Swimming of the midge larva: principles and tricks of locomotion at intermediate Reynolds number

TL;DR

This study investigates how midge larvae swim at intermediate Reynolds numbers using a figure-of-8 gait, combining numerical simulations and experimental robotic validation to reveal novel propulsion mechanisms.

Contribution

The paper introduces new insights into larval propulsion at intermediate Re, including modulation of body deformation and asymmetric kinematics, supported by both simulations and a soft robot prototype.

Findings

Figure-of-8 gait effective at intermediate Re

Modulating body deformation enhances propulsion

Asymmetric kinematics generate torque and rotation

Abstract

At the millimeter scale and in the intermediate Reynolds number (Re) regime, the midge and mosquito larvae can reach swimming speeds of more than one body length per cycle performing a "figure-of-8" gait, in which their elongated bodies periodically bend nearly into circles and then fully unfold.
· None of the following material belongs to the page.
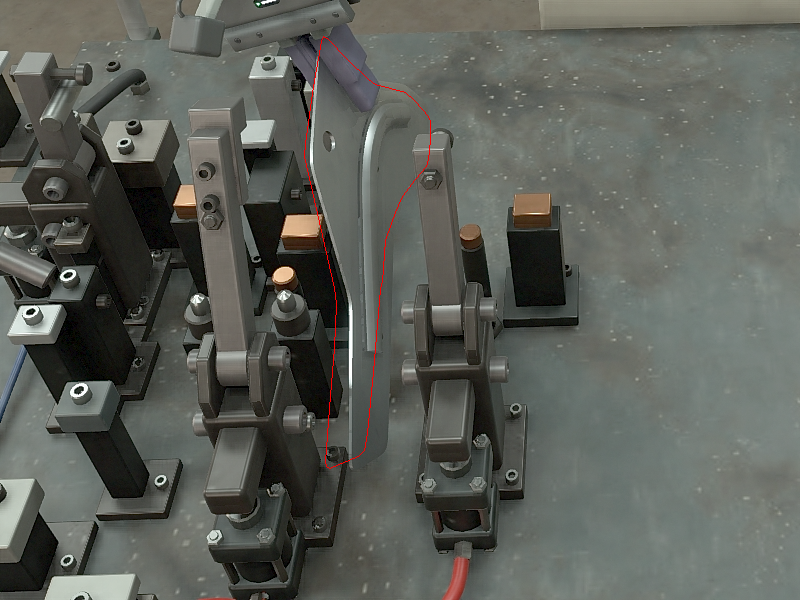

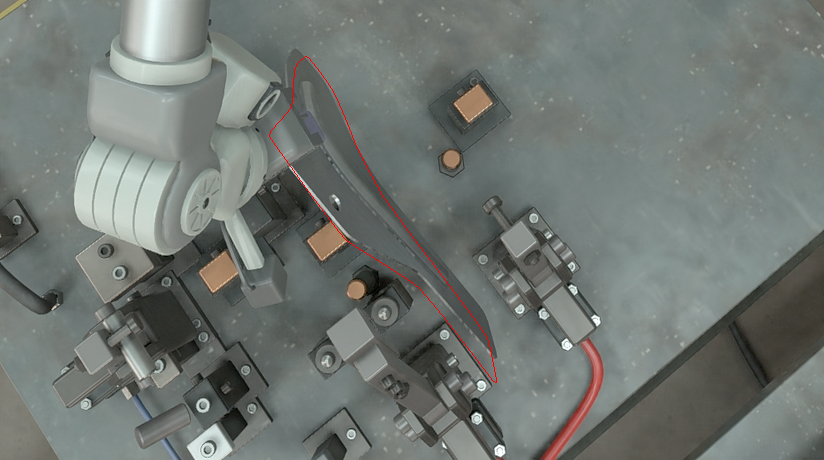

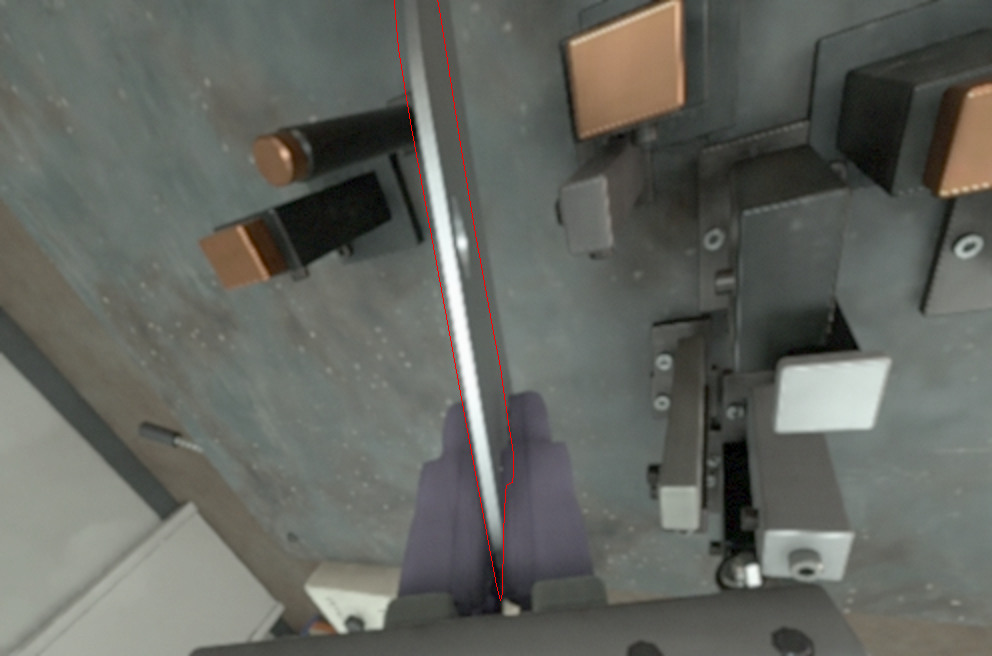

To elucidate the propulsion mechanism of this cycle of motion, we conducted a 3D numerical study which investigates the hydrodynamics of undergoing the prescribed kinematics. Novel propulsion mechanisms, such as modulating the body deformation rate to dynamically increase the maximum net propulsion force, using asymmetric kinematics to generate torque and the appropriate rotation, and controlling the radius of the curled body to manipulate the moment of inertia. The figure-of-8 gait is found to achieve propulsion at a wide range of Re, but is most effective at intermediate Re. The results were further validated experimentally, via the development of a soft millimeter-sized robot that can reach comparable speeds using the figure-of-8 gait.